Penghasilan Tidak Kena Pajak (PTKP)  
      PTKP adalah Penghasilan Tidak Kena Pajak yang merupakan batas minimal Penghasilan Wajib Pajak Orang Pribadi yang tidak dikenakan pajak, artinya bila Wajib Pajak Orang Pribadi mempunyai penghasilan netto dibawah PTKP, maka penghasilannyat tidak dikenakan pajak begitupun sebaliknya. Penghasilan netto adalah penghasilan kotor setelah dikurangi dengan biaya-biaya.
PTKP  untuk Perhitungan Pajak Penghasilan Wajib Pajak (WP) Orang Pribadi (OP).

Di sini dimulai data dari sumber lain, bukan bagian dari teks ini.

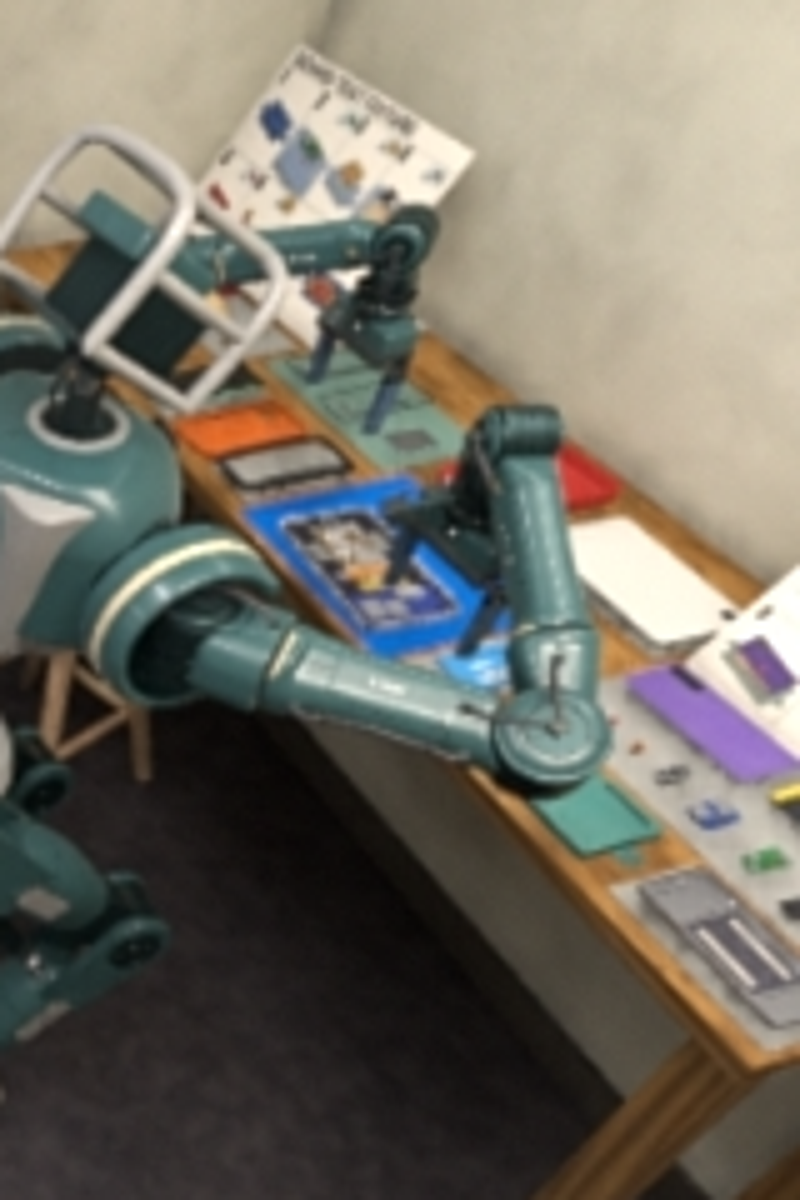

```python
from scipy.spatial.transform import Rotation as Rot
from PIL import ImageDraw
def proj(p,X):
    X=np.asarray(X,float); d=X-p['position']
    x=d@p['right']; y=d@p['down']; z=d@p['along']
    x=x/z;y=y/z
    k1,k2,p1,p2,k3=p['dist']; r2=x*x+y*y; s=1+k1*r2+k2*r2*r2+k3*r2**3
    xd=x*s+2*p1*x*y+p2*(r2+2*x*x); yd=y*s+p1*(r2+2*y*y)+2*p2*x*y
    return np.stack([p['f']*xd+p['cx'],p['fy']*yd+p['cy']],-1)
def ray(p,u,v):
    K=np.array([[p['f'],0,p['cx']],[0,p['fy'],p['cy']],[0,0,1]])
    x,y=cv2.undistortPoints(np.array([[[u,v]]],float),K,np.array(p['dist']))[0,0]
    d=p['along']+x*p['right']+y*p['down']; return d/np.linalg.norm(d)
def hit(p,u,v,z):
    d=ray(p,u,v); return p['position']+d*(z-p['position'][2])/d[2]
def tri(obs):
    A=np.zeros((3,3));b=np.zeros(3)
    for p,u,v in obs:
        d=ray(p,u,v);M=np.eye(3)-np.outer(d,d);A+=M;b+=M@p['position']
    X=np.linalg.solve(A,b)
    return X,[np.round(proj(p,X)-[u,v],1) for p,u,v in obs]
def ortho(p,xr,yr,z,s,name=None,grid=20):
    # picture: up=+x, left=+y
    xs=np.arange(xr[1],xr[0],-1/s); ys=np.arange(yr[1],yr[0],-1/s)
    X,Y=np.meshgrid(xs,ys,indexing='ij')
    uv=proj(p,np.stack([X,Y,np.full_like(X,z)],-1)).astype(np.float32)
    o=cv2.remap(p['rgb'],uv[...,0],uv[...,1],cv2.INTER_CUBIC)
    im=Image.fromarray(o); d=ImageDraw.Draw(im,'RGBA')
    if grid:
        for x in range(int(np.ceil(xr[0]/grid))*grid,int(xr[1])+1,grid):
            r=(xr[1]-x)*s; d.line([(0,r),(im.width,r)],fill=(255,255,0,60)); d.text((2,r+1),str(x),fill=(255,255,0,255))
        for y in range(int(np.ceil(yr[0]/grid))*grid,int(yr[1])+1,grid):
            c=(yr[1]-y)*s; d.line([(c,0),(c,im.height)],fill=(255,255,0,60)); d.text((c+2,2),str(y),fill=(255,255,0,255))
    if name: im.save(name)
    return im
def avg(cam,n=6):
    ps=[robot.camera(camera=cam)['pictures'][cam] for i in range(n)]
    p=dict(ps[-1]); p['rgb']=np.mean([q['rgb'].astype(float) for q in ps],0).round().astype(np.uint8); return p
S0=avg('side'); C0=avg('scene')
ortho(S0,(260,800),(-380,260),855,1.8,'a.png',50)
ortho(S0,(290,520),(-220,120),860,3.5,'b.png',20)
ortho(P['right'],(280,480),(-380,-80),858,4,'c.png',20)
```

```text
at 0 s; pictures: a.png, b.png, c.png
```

  • Rp 15.840.000 / tahun untuk diri WP OP itu sendiri;
  • Rp 1.320.000 / tahun tambahan Status  Kawin;
  • Rp 15.840.000 / tahun tambahan untuk Seorang Isteri yang Penghasilannya Digabung dengan Penghasilan Suami
  • Rp 1.320.000 / tahun tambahan untuk setiap Anggota Keluarga Sedarah dan Keluarga Semenda dalam Garis Keturunan Lurus serta Anak Angkat, yang menjadi tanggungan sepenuhnya, maksimal 3 (tiga) tanggungan untuk setiap keluarga. Yang termasuk Keluarga Sedarah dalam Garis Keturunan Lurus adalah Anak Kandung, Ibu Kandung, Kakek / Nenek & Cucu dari WP yang secara ekonomis menjadi tanggungan WP. Sedangkan Anggota Keluarga Semenda dalam Garis Keturunan Lurus adalah Mertua, anak tiri dari isteri WP yang secara ekonomis tergantung pada WP.

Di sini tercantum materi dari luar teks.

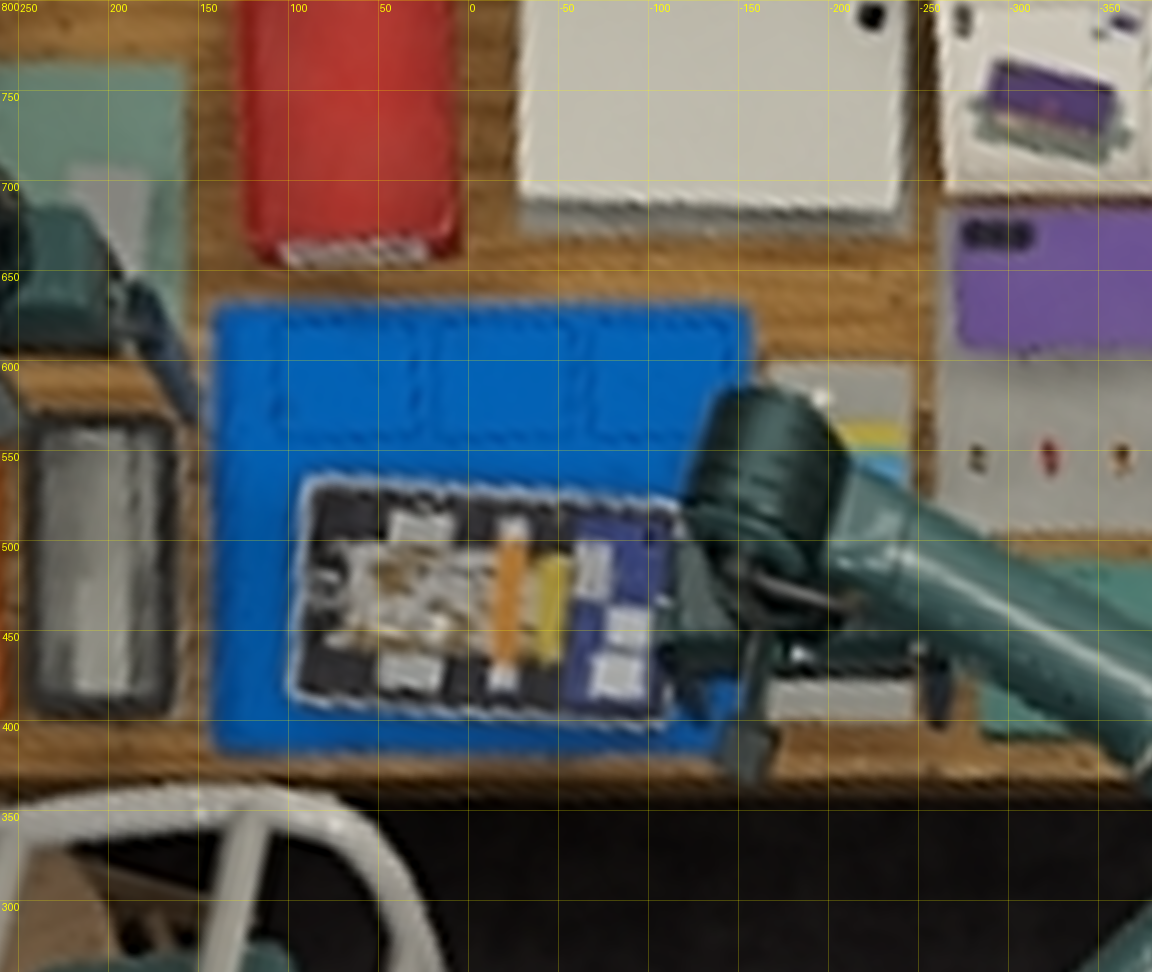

 Contoh Penghitungan PTKP :
1.Seorang WP laki-laki sudah menikah mempunyai empat anak yang belum bekerja, dan satu tanggungan adik kandung yang cacat. Maka besarnya PTKP WP tersebut sebagai berikut :
§  WP itu sendiri               Rp. 15.840.000
§  Status Kawinnya           Rp.   1.320.000
§  Tanggungan satu           Rp.  3.960.000
§  Total PTKP (K/3)        Rp. 21.120.000
Keterangan : Adik kandung tidak diperhitungkan karena keturunan kesamping dengan WP.

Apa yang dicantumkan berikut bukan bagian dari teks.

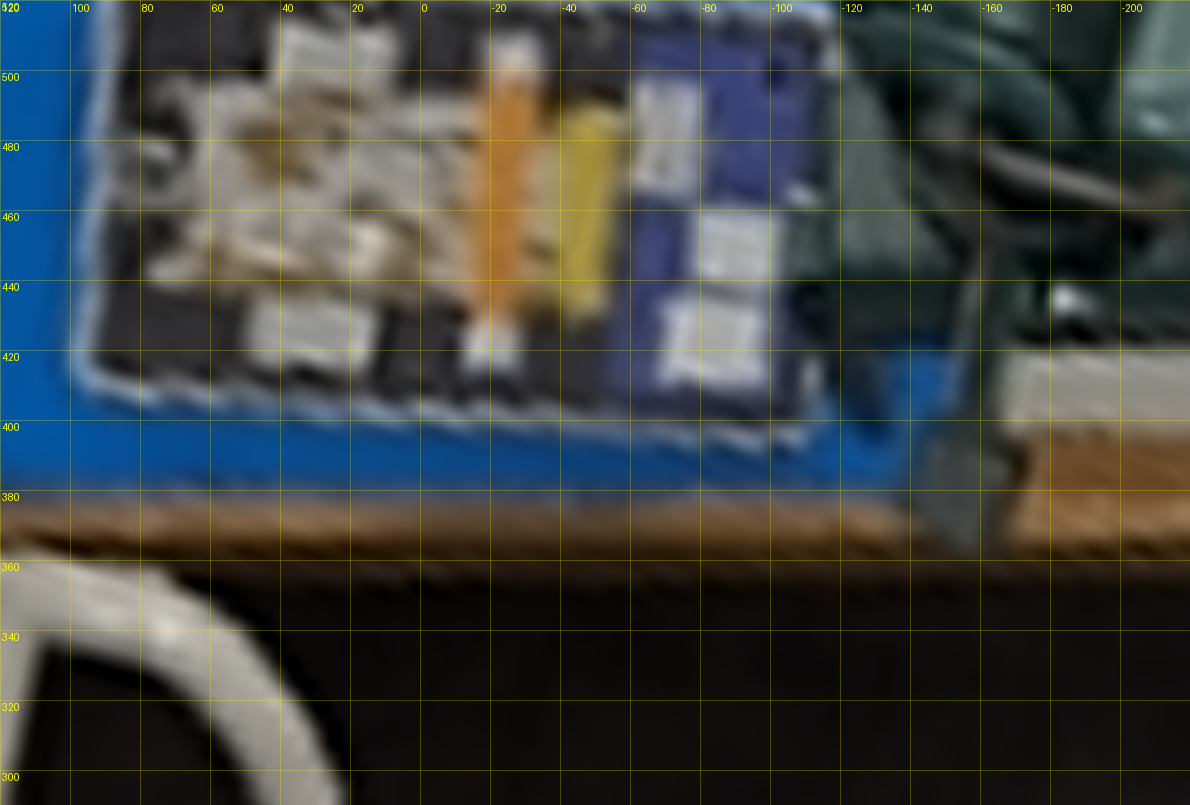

2. Seorang WP Perempuan sudah menikah bekerja di PT. X mempunyai dua anak yang kandung belum bekerja. Maka penhitungan PTKP-nya :
§  WP itu sendiri               Rp. 15.840.000
§  Status Kawinnya           Rp.                 0
§  Tanggungan                  Rp.                 0
§  Total PTKP (K/0)       Rp. 15.840.000
            Keterangan : Nilai PTKP di atas untuk menghitung PPh Ps. 21 di PT. X. WP Perempuan Kawin tidak ada tambahan PTKP Status Kawin & PTKP Tanggungan jika tidak ada surat keterangan dari camat setempat bahwa suaminya tidak bekerja.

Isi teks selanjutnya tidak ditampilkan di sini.